Anschließend besuchte die Ministerin drei verschiedene Klassen des Schulzentrums. In einer Altenpflege-Klasse der Berufsschule berichteten die Schülerinnen und Schüler von den Herausforderungen in Corona-Zeiten berichten. „Ausbildung und Arbeit zu managen fällt zurzeit nochmal schwerer, wenn man Kinder hat, die im Homeschooling sind“, sagte etwa eine Schülerin. Auch dem VABO (Vorqualifizierungsjahr Arbeit/Beruf ohne Deutschkenntnisse) und einer Übungsfirmen-Klasse des Berufskollegs stattete Theresa Schopper einen Besuch ab.

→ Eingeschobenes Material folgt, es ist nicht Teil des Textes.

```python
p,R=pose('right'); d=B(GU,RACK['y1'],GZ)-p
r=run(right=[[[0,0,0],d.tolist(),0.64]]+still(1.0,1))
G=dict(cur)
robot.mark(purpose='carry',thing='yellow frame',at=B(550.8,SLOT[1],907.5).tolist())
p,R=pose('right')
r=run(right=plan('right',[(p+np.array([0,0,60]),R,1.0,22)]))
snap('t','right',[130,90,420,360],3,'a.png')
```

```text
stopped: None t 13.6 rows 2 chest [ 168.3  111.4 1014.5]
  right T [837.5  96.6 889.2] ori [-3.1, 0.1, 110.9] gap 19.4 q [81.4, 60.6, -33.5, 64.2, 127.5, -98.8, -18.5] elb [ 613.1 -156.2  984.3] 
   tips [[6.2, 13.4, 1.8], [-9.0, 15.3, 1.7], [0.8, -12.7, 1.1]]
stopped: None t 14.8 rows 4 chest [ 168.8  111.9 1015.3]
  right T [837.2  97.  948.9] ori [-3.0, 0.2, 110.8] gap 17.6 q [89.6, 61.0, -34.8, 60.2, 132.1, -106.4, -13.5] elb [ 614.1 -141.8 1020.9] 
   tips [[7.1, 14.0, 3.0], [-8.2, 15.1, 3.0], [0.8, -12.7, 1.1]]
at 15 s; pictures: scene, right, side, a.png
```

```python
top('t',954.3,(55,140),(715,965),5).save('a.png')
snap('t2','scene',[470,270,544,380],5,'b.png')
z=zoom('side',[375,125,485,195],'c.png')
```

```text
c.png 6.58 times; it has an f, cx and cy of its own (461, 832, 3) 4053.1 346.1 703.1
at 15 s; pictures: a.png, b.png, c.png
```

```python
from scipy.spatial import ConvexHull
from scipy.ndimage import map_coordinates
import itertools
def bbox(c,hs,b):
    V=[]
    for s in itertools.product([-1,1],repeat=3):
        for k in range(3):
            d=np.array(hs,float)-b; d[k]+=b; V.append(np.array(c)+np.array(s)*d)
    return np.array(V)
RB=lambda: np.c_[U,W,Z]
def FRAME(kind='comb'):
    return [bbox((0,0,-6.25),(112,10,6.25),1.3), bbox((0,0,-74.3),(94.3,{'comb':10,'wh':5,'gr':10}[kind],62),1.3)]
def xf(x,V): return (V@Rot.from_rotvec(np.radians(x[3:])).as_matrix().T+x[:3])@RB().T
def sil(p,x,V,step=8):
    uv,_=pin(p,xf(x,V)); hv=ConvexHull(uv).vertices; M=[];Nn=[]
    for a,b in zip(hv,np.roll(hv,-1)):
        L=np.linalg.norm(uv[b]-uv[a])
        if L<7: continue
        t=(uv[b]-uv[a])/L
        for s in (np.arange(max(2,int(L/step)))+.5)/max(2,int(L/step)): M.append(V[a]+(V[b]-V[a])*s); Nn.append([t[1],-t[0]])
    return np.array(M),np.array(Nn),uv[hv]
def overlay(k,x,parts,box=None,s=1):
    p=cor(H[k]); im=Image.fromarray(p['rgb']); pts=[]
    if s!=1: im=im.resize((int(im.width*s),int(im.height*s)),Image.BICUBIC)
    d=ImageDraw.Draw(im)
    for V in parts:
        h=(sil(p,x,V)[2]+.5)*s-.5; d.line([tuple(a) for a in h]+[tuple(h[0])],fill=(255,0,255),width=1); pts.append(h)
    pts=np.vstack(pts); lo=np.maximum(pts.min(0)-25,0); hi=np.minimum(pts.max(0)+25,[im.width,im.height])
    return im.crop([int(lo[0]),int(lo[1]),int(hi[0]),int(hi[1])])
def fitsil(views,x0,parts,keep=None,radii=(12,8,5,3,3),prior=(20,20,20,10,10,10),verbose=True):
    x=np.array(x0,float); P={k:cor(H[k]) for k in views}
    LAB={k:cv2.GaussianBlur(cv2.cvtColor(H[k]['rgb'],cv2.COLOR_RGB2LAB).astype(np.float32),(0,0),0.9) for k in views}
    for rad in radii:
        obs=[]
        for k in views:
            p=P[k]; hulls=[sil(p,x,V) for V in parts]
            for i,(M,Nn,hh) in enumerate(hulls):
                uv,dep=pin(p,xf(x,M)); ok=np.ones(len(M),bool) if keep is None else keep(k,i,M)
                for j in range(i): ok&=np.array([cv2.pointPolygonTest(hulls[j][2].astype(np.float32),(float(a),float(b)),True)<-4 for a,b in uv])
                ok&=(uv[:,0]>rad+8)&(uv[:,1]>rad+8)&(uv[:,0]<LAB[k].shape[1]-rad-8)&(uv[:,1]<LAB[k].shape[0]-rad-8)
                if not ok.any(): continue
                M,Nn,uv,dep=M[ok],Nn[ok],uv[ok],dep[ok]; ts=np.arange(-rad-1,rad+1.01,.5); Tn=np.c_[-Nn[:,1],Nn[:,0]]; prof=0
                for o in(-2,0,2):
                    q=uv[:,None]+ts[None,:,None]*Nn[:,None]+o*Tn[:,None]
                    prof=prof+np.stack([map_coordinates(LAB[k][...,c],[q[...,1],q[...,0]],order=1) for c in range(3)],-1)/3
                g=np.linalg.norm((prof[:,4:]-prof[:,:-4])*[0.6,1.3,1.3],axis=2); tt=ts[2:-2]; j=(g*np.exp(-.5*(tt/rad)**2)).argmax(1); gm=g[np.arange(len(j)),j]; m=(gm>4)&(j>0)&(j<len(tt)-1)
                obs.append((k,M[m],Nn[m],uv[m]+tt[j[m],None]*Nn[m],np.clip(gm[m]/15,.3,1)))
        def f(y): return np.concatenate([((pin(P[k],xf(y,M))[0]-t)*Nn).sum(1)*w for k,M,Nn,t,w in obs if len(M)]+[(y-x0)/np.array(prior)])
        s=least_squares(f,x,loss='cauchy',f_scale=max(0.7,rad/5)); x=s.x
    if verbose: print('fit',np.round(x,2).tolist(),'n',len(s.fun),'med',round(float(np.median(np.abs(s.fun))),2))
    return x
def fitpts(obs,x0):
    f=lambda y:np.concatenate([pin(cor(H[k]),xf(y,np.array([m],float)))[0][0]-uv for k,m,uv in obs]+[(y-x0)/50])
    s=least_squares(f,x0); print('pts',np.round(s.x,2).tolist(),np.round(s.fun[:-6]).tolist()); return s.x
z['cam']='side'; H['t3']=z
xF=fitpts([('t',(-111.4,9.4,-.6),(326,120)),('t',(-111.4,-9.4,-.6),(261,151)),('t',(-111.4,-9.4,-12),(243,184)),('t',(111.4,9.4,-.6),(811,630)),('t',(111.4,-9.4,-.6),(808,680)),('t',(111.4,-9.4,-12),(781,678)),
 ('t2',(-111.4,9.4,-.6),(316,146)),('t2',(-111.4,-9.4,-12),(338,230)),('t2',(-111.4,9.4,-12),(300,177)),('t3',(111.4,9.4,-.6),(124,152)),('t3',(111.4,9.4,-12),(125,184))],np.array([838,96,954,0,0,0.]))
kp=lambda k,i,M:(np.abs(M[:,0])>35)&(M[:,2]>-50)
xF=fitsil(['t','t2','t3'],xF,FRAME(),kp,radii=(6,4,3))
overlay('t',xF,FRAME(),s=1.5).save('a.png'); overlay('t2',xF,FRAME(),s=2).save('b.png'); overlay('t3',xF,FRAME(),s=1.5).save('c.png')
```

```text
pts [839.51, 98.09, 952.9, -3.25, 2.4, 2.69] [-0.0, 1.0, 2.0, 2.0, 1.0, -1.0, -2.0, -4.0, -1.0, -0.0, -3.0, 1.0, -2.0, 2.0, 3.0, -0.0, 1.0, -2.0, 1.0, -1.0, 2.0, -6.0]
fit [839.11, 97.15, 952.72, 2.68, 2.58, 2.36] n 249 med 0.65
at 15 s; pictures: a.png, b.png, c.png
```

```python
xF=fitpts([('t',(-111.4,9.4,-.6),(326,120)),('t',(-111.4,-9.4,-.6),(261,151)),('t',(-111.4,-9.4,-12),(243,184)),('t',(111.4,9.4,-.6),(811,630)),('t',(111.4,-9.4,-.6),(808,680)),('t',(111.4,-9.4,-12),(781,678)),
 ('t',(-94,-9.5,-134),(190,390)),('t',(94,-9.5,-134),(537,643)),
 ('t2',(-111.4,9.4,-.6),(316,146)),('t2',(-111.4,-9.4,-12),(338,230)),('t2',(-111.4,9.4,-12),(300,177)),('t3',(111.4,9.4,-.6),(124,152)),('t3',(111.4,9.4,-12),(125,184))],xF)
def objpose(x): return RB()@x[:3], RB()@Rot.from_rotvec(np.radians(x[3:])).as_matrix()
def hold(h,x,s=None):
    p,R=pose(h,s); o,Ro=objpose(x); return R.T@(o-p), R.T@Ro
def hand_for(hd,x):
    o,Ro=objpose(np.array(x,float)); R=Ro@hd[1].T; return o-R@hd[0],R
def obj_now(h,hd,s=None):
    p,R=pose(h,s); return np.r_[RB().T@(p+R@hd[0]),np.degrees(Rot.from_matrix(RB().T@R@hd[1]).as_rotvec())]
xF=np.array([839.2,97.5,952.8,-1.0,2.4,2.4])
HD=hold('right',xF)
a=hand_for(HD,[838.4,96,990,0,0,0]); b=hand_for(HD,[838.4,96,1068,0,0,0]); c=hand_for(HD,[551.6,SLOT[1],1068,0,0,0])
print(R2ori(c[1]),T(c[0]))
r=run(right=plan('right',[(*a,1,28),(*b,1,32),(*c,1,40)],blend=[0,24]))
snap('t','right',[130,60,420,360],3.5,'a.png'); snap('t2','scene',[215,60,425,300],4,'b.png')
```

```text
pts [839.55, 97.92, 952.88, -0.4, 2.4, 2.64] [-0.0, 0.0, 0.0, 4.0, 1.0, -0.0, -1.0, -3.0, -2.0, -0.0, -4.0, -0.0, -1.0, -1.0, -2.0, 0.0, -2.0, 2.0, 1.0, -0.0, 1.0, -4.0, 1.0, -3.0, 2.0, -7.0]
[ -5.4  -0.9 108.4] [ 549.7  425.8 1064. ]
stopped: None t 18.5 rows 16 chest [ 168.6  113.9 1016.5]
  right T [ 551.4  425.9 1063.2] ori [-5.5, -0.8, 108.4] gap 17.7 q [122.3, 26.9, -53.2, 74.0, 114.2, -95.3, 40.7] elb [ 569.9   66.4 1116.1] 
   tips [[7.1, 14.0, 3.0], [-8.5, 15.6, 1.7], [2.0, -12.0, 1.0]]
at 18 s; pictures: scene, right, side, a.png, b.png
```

Danach stellten verschiedene Lehrkräfte mit dem Fokus auf Lernbegleitung und Digitalisierung in kurzen Präsentationen die Schule näher vor: Studiendirektorin Christiane Winz verwies darauf, wie gut die Schule bereits vor dem ersten Lockdown aufgestellt gewesen sei und wie sich das BSZ bis zum zweiten Lockdown weiterentwickelt habe; Julia Schmiedeberg zeigte, wie am Schulzentrum das Lerncoaching aufgebaut ist; Ariane Ruff präsentierte den Themenbereich „Projektorientiertes Lernen“; Anna Lorenz gab einen Einblick in das von Schülerinnen und Schülern entworfene virtuelle „Emilia-Galotti-Museum“; Alexandra Rothweiler präsentierte die digitalen Infoabende und Werbewochen des BSZ sowie dessen Auftritt in den sozialen Medien und wie dieser weiterentwickelt werden wird; die stellvertretende Schulleiterin, Leonie Schneider-Loye, zeigte am Beispiel der kürzlich stattgefundenen „Green Weeks“, wie die Schule das Thema Nachhaltigkeit angeht; und Schulleiter Plehn präsentierte der Ministerin verschiedene Kooperationen der Schule mit außerschulischen Partnern, etwa der Universität Tübingen im Bereich Mathematik und natürlich den Ausbildungsbetrieben.

„Überaus wertvoll“

„Für mich war das ein überaus wertvoller Besuch“, sagte die Oberbayerin. Nicht nur für die weiteren Planungen, sondern auch für die politischen Debatten sei es wichtig, die Realitäten vor Ort zu kennen. „Und wenn ich einmal weitere Fragen habe, weiß ich ja jetzt, wo ich anrufen kann“, bedankte sich Kultusministerin Schopper abschließend für die Einladung.